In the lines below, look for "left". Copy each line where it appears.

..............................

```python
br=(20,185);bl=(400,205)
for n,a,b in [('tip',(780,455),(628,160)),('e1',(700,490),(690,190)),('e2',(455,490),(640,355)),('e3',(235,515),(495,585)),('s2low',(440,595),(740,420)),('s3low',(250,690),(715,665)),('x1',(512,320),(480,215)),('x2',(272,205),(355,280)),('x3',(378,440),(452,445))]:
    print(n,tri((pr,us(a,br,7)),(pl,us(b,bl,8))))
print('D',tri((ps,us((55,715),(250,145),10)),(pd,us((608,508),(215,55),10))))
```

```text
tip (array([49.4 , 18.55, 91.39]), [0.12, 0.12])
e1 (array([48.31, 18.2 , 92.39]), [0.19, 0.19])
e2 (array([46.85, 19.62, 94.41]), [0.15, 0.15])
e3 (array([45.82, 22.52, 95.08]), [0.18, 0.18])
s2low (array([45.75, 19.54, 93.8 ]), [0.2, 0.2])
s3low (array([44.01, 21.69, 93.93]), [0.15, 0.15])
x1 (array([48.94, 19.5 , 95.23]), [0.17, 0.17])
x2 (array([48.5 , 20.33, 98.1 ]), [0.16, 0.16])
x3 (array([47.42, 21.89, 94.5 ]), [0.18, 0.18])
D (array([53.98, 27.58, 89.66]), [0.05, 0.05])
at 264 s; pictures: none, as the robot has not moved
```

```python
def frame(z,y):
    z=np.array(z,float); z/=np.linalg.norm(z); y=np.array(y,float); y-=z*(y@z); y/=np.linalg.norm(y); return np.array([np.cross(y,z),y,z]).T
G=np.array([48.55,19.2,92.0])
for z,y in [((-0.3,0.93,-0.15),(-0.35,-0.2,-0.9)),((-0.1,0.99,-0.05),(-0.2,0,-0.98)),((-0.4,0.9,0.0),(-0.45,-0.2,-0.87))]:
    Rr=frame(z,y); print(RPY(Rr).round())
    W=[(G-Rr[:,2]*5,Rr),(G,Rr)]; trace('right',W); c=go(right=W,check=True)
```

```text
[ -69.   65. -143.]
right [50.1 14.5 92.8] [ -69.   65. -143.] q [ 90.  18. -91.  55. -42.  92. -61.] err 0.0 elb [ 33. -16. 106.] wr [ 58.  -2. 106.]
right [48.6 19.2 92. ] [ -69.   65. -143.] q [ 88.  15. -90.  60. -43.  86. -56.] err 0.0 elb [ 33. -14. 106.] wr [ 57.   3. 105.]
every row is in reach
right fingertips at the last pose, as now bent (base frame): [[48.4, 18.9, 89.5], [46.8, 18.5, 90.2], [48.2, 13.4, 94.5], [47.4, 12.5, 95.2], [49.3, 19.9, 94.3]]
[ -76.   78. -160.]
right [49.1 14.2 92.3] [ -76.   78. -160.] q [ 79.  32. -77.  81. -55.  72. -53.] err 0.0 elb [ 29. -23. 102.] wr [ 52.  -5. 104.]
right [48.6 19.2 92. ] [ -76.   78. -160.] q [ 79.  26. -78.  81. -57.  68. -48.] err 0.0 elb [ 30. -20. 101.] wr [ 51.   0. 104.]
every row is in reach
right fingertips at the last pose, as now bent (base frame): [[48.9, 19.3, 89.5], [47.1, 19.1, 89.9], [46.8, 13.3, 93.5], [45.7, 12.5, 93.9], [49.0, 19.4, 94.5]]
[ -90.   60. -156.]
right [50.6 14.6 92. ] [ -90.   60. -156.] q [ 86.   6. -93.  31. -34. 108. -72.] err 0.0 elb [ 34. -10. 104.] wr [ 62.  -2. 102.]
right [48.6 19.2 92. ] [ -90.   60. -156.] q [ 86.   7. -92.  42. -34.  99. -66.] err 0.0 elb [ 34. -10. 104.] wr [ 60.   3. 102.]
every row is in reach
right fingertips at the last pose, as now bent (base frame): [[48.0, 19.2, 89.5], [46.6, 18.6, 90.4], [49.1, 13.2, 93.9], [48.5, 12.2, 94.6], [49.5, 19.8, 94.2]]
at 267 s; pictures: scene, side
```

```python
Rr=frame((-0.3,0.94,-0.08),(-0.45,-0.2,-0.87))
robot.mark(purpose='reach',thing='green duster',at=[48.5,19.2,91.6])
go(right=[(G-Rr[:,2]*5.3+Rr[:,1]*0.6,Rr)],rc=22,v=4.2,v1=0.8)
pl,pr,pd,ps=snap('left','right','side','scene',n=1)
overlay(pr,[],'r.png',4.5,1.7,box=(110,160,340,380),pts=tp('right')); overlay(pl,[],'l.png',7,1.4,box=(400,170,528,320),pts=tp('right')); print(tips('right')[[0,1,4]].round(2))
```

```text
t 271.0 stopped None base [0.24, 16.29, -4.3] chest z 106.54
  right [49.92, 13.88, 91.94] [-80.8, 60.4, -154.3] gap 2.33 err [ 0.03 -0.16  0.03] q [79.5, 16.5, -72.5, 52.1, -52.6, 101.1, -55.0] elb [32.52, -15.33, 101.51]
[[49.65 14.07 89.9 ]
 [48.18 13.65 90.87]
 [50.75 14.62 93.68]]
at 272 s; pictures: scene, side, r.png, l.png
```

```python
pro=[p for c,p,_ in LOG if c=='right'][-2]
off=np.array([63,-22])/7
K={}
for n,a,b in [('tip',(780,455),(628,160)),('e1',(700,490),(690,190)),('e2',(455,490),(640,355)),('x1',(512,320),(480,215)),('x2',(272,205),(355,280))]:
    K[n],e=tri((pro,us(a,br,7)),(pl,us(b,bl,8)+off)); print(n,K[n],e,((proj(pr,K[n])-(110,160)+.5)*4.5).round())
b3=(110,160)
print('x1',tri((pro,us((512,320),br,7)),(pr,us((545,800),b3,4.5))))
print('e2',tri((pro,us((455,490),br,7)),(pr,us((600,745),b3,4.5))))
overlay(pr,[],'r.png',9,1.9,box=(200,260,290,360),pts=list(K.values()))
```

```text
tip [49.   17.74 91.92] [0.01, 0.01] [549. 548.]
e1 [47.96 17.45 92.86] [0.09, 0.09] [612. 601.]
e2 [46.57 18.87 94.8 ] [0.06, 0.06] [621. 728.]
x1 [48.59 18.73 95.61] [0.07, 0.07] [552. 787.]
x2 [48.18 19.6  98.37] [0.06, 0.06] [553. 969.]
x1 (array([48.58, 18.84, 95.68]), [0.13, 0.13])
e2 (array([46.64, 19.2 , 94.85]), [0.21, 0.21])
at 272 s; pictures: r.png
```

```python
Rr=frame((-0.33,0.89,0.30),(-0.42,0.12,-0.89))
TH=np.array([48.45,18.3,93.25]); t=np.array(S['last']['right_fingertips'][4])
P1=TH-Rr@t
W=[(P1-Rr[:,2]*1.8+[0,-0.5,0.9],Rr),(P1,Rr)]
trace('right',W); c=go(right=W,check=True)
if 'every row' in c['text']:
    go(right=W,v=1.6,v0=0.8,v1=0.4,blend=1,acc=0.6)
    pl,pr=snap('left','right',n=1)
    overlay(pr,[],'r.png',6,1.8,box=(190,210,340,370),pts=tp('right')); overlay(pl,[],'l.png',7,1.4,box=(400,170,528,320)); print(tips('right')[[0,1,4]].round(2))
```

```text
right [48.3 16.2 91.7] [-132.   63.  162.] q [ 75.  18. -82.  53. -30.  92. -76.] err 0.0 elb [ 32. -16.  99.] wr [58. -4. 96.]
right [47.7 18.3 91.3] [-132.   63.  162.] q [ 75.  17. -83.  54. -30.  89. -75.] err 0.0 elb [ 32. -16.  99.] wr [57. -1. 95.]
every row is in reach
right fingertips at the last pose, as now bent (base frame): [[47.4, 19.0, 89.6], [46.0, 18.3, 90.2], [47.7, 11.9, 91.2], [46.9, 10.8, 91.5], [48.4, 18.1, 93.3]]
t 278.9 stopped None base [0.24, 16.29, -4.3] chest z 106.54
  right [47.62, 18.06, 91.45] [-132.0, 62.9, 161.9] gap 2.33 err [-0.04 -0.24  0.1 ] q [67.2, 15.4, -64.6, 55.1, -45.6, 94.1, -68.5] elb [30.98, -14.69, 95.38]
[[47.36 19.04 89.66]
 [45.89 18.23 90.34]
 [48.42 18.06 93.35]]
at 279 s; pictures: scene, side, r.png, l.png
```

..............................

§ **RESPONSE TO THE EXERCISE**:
pl,pr,pd,ps=snap('left','right','side','scene',n=1)
    pl,pr=snap('left','right',n=1)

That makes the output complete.